Chimeric antigen receptor (CAR) modified T cells (CAR-T) as a new field of adoptive immune cell therapy has become a hot spot in recent research. In 1989, Israeli scholar Gross et al. First proposed the concept of CAR-T cells, which blend the antibody-variable region of the tumor antigen with the constant region of the T cell receptor (TCR) to construct a chimeric antigen Receptor (CAR). It was found that CAR T cells could recognize specific tumor antigens without MHC restriction while activating killer T cells (CTL) and playing the role of killing tumor cells. As the CAR-T cells technology develops, more hope has been brought to these incurable diseases, such as autoimmune disease, blastoma, carcinoma, leukemia, and lymphoma.
Carcinoma is a type of cancer that originates in epithelial cells. In particular, a carcinoma refers to cancer that begins in a tissue that lines the inner or outer surfaces of the body, and that progress develop from cells originating in the endodermal or ectodermal Germ layer during embryogenesis.
Like other immunotherapies, the basic principle is to clear cancer cells by taking advantage of immune cells itself. But the difference is that this is a cytotherapy not a drug. Car T for Carcinoma Therapy can be divided into 5 steps. The cell is separated from the body of cancer patients. Then a cell that can confirm tumors is added into the T cell by the genetic engineering technology and at the same time, T cell is activated to kill chimeras of tumor cells, turning into CAR-T Cells to target and kill cancer cells at any time. The third stage belongs to in vitro culture. A great number of CAR-T cells are amplified. Normal speaking, a patient needs billions of CAR-T cells. The larger patients body, more Cells will be needed. Next, these amplified CAR T cells are transfused back into the patient body. Eventually, patients will be monitored closely to control their acute reactions.

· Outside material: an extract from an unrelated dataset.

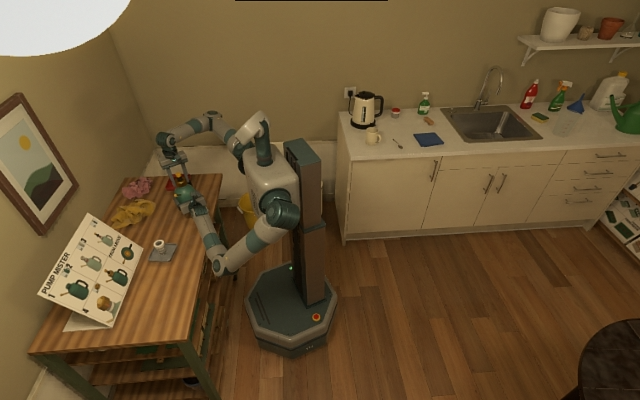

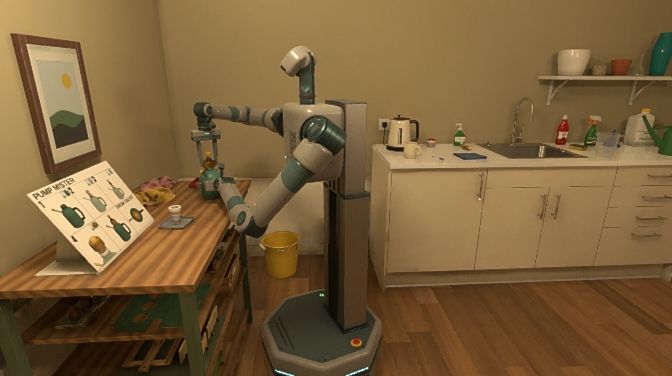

Leukemia is a group of cancers that usually start in the bone marrow and result in high numbers of abnormal white blood cells which are not fully developed and are called blasts or leukemia cells. Symptoms of Leukemia may include bleeding and bruising problems, feeling tired, fever, and an increased risk of infections.

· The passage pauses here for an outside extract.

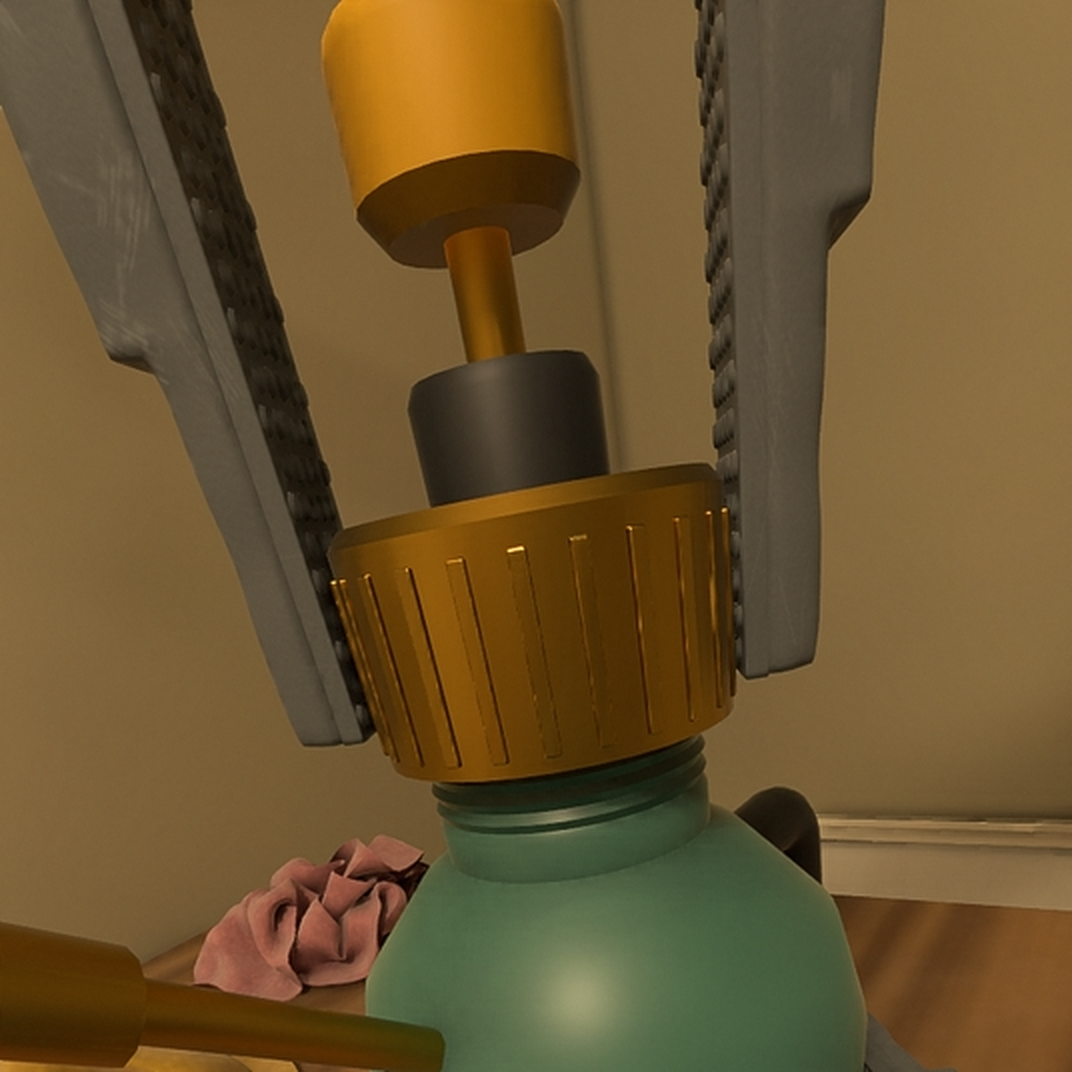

In general, CAR is composed of the extracellular antigen recognition domain of the antibody and the intracellular signal transduction mechanism of the T cell receptor (TCR). Since T cells require co-stimulus to be fully activated, the second generation of CAR is designed with additional intracellular domains (usually from CD-28 or 4-1BB) and the second signal is delivered at the time of receptor binding. For acute lymphoblastic leukemia, early B cells (blasts) out of control are mainly in the periphery. These cells typically exhibit high levels of CD19, which appear in almost all B cell lineages but do not appear elsewhere. As for other blood cancers, even if they express CD19 antigens, such as chronic lymphocytic leukemia (CLL), they are often tolerated by CAR-T therapy because these cell types provide a more challenging environment for T cell binding. At the same time, they may exist in other isolated parts of the body.
Lymphoma is a group of blood cell tumors that origin in lymphocytes (a type of white blood cell). Signs and symptoms may include enlarged lymph nodes, drenching sweats, fever, itching, unintended weight loss, and constantly feeling tired.
Car T for Lymphoma therapy usually are targeted to CD19 antigen. In fact, the first CAR-T cell clinical trial was conducted in patients with NHL. Many clinical trials use CAR-T cells to treat low-risk (FL) and intermediate-risk (DLBCL). The results of these trials are largely encouraging but are accompanied by adverse reactions in patients with similar leukemia.